Inauguration Day Prayer for President Harry S. Truman by Rabbi Samuel Thurman (1949)

Lord God of all the nations: The hearts and minds of this Nation turn to Thee in this solemn moment in prayer and in gratitude. This Nation, blessed by Thee and dedicated to the holiest conception of Thee as the Father of all mankind is now being reconsecrated and rededicated in the person of its first citizen, the President of these United States of America. A son of the people, champion of social justice and civic righteousness, he is about to take the oath of his high office.

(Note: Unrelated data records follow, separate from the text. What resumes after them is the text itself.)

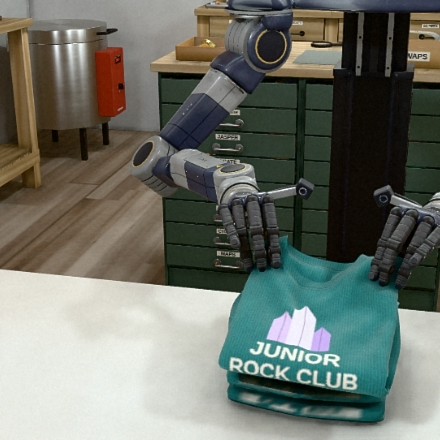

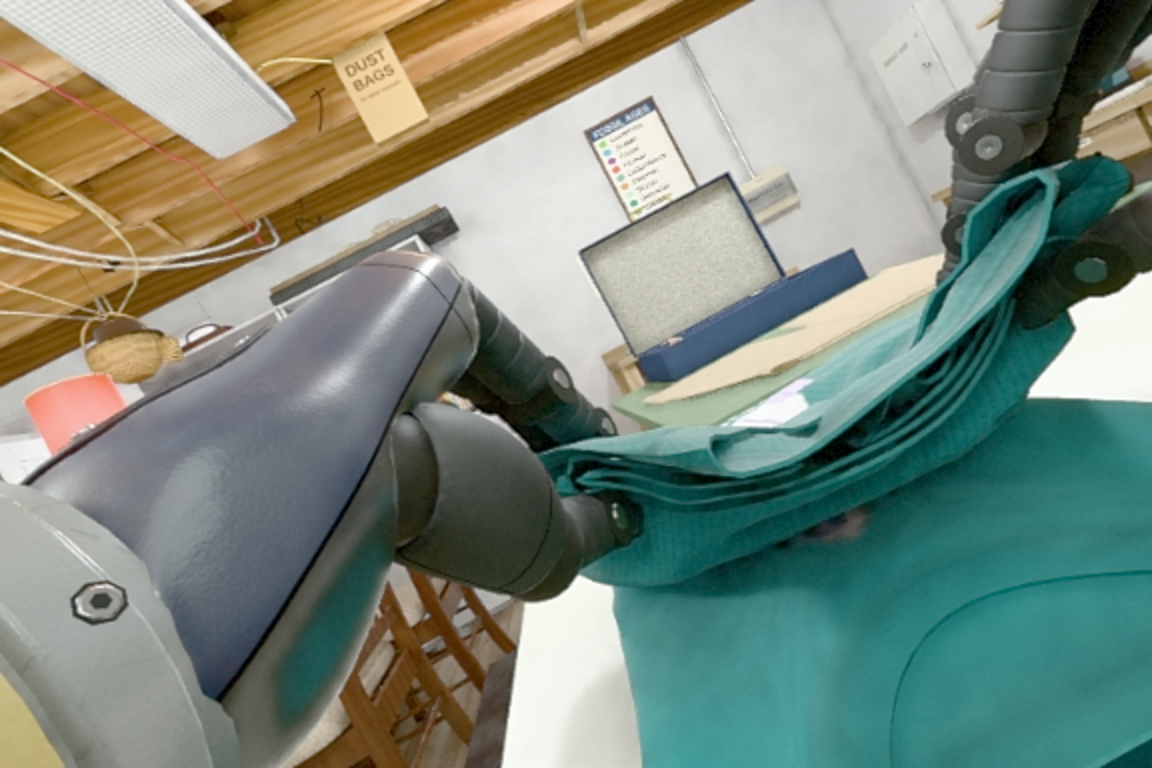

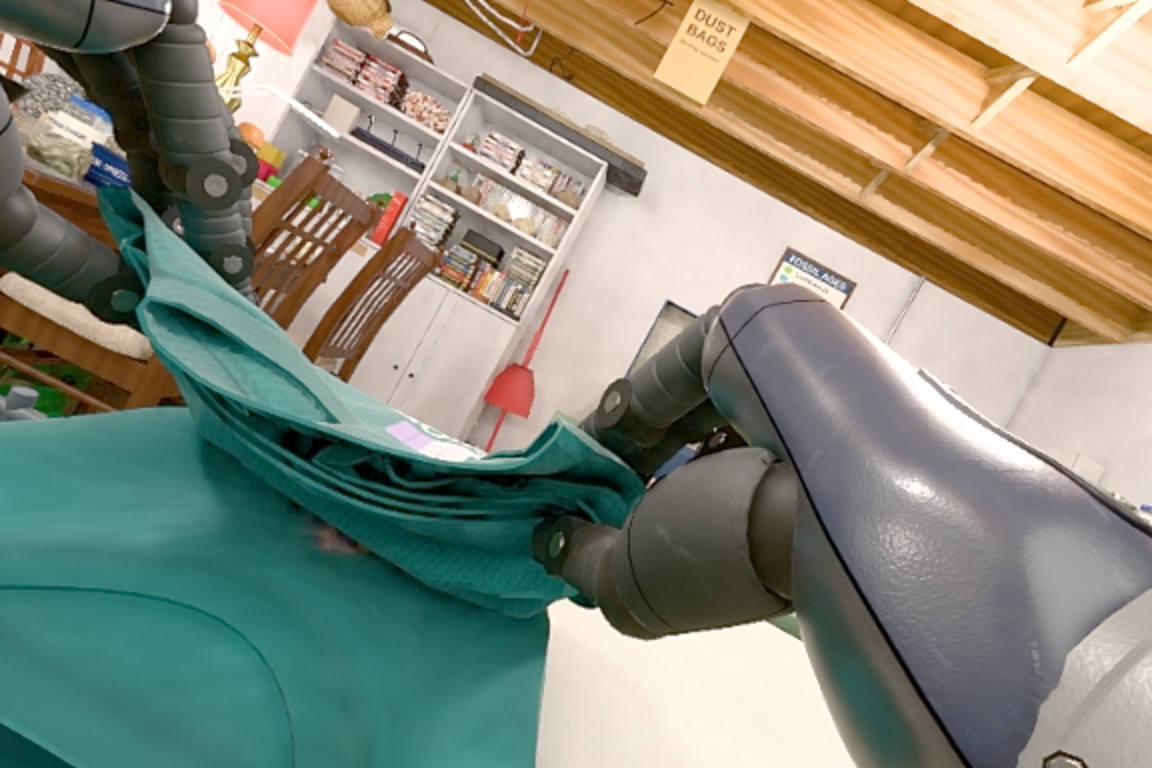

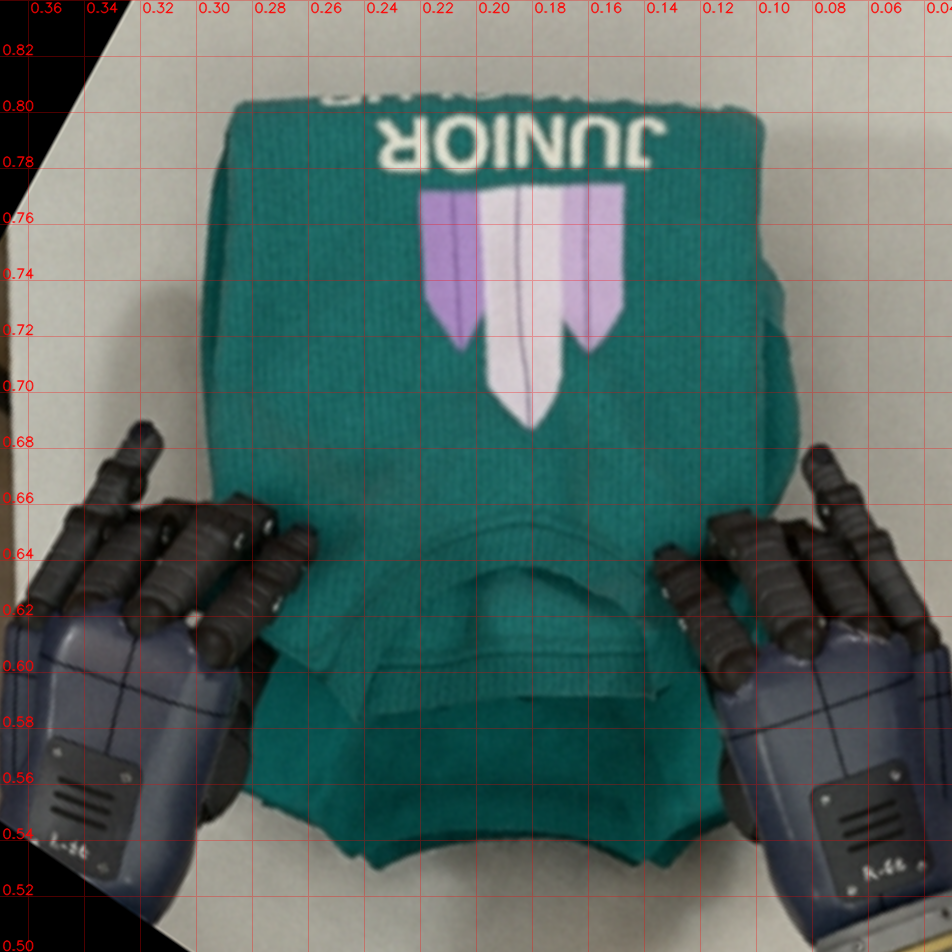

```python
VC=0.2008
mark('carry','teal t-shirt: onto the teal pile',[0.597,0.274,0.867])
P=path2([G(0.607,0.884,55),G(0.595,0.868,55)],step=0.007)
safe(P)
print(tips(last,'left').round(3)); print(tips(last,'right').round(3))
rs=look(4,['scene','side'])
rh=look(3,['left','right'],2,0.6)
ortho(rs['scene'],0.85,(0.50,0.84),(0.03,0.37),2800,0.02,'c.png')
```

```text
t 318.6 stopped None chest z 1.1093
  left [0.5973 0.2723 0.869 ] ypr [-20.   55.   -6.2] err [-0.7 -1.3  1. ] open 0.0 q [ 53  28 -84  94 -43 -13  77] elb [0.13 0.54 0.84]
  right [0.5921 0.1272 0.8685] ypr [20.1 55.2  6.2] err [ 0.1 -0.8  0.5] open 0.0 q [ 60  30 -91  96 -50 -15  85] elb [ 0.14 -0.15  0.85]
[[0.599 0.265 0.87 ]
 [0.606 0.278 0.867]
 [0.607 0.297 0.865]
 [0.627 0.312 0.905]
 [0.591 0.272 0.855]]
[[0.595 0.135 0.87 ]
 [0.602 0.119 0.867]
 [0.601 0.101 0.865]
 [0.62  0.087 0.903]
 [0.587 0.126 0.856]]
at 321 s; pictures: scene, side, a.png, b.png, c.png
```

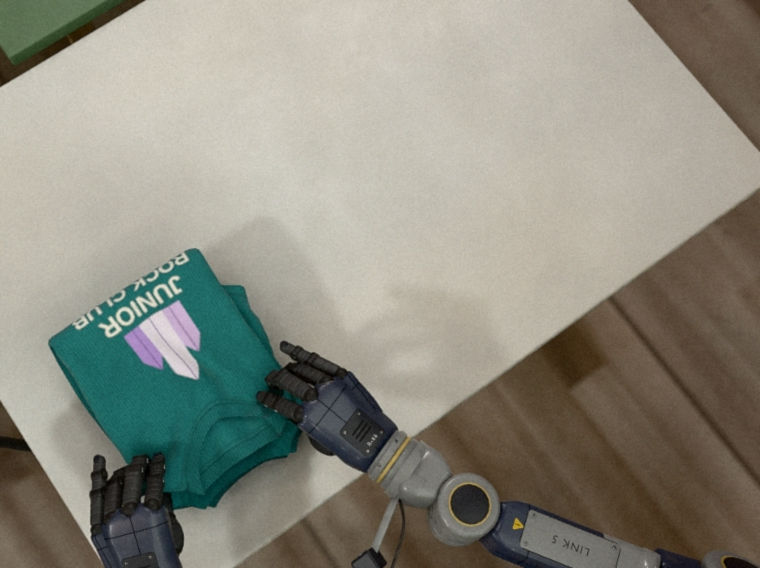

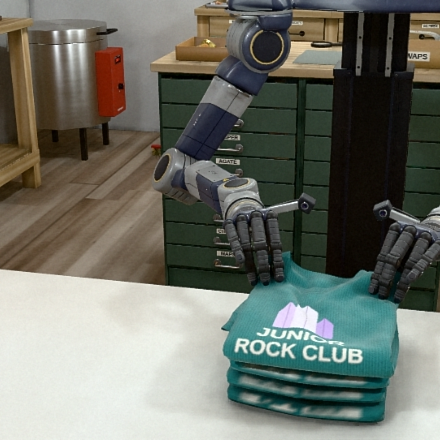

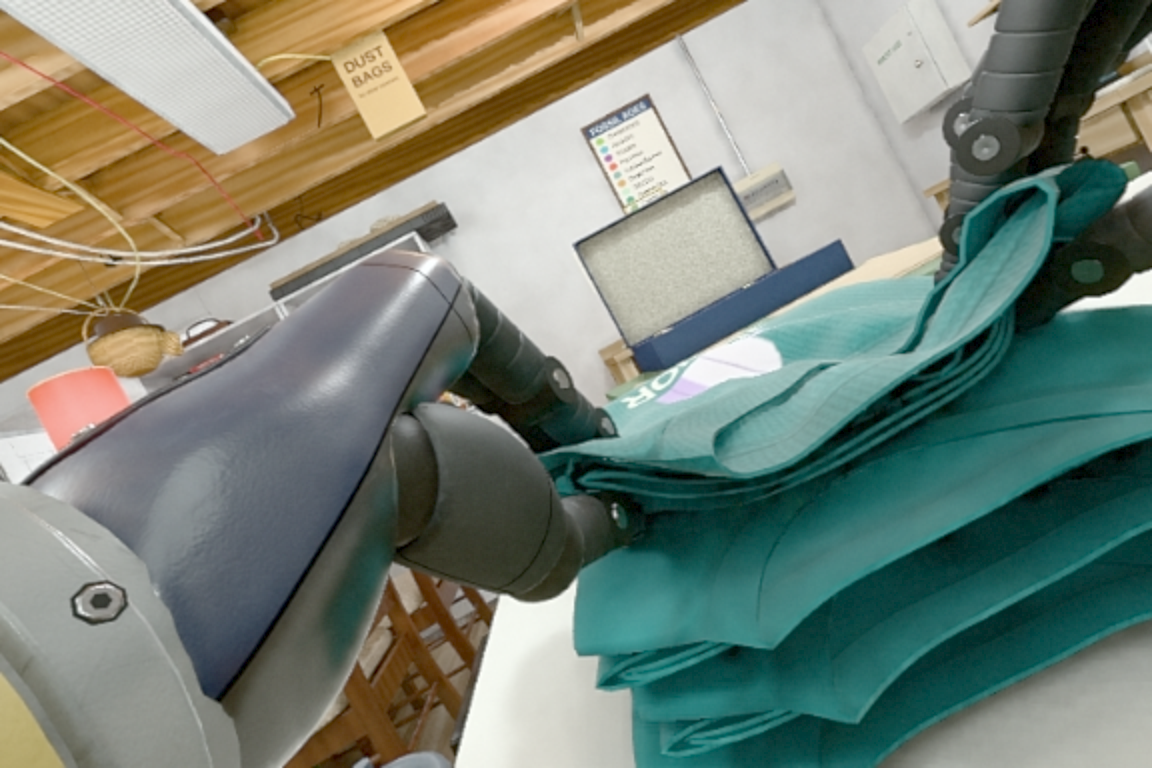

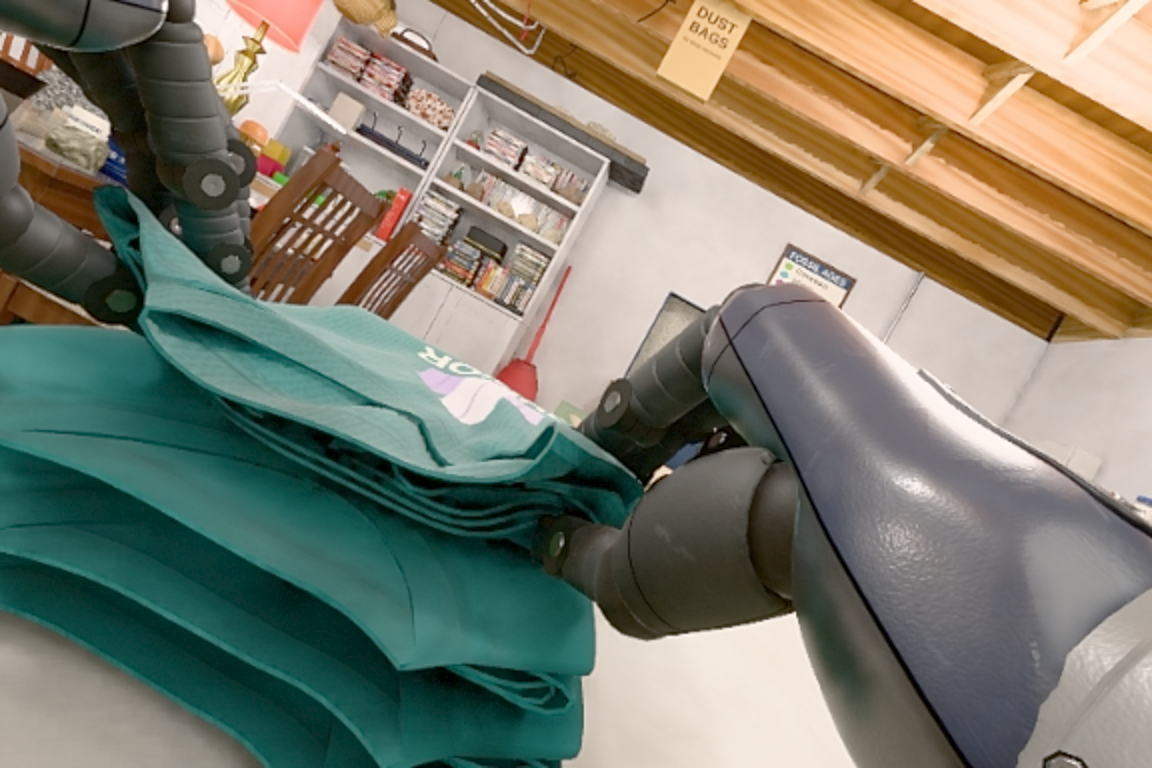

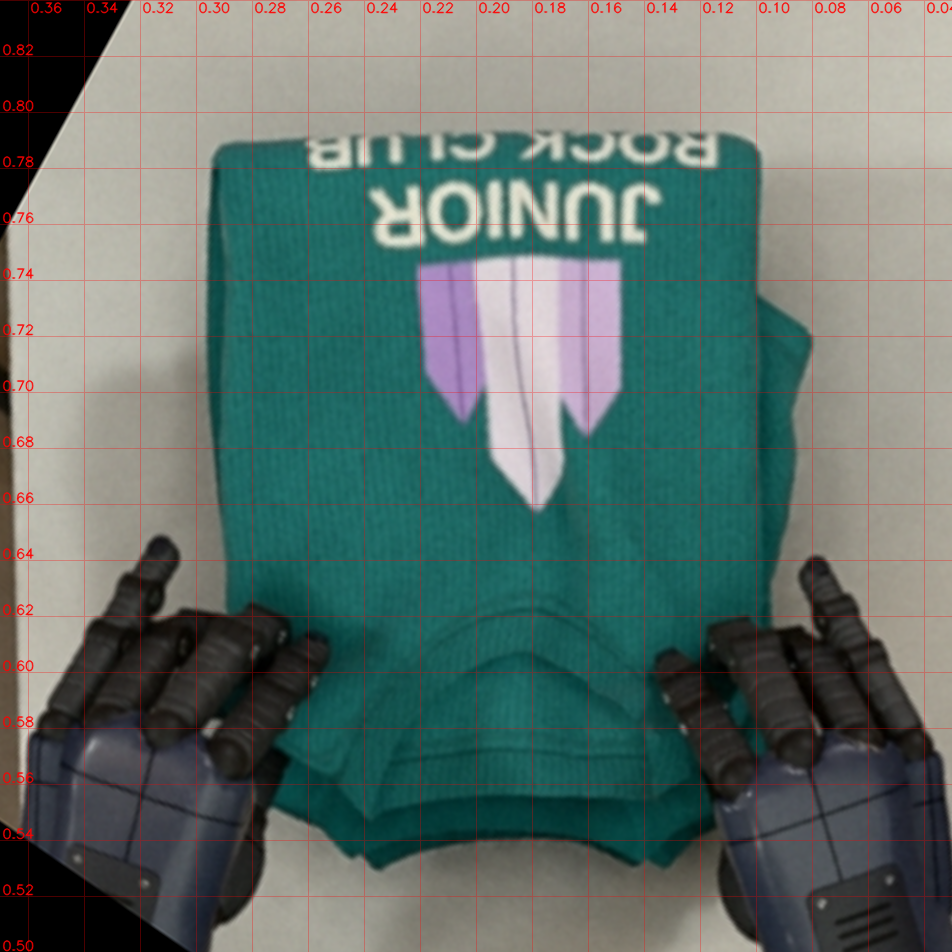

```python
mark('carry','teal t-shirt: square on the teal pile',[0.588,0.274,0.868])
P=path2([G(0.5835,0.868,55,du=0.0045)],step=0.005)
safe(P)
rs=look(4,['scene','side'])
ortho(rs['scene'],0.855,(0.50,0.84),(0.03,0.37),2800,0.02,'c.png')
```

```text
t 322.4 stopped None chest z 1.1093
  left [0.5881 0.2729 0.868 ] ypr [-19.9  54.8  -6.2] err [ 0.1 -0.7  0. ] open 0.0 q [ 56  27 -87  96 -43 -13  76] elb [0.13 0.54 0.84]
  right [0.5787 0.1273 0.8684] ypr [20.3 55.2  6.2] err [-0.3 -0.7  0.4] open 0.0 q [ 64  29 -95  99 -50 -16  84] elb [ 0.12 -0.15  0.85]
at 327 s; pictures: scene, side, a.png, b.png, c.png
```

We pray Thy blessing upon him and his dear ones. Chosen by the people to be their Chief Magistrate, may the people’s confidence in him never wane. May he continue to hold the high convictions of righteousness and Justice, of truth and peace, which have won for him the people’s faith and admiration. Touch him with Thy divine wisdom that he may, with humility, yet also with strength and courage, pursue the high purposes and noble ideals which have moved him to seek and to win the leadership of this Nation. May Thy hand lead and guide him through the many and tortuous paths through which this Nation and all the nations of the world must pass in the years ahead. Keep his heart steadfast and his mind single in the performance of the tasks and duties of his great office, and may this Nation, under his leadership, hold fast to its traditional Ideals of freedom and justice for all men. Thus, blessed by Thee and devoted to the holy purposes of Thy will, our Nation shall go forward with unabated strength and unceasing labor in the service of Thee and of humanity, spreading light and liberty to those peoples that walk in darkness and dwell in servitude. By Thy bounty we have become rich and mighty among the nations of the world. O Lord, make us more worthy of all Thy blessings, to the end that both leader and people may continue to find favor in Thine eyes, and so live and serve that Thy glory. Thy majesty, and Thy power may abide with us forever. Amen.


This prayer by Rabbi Samuel Thurman, of the United Hebrew Temple (St. Louis, Missouri), was recorded in the United States’ Congressional Record for January 20, 1949.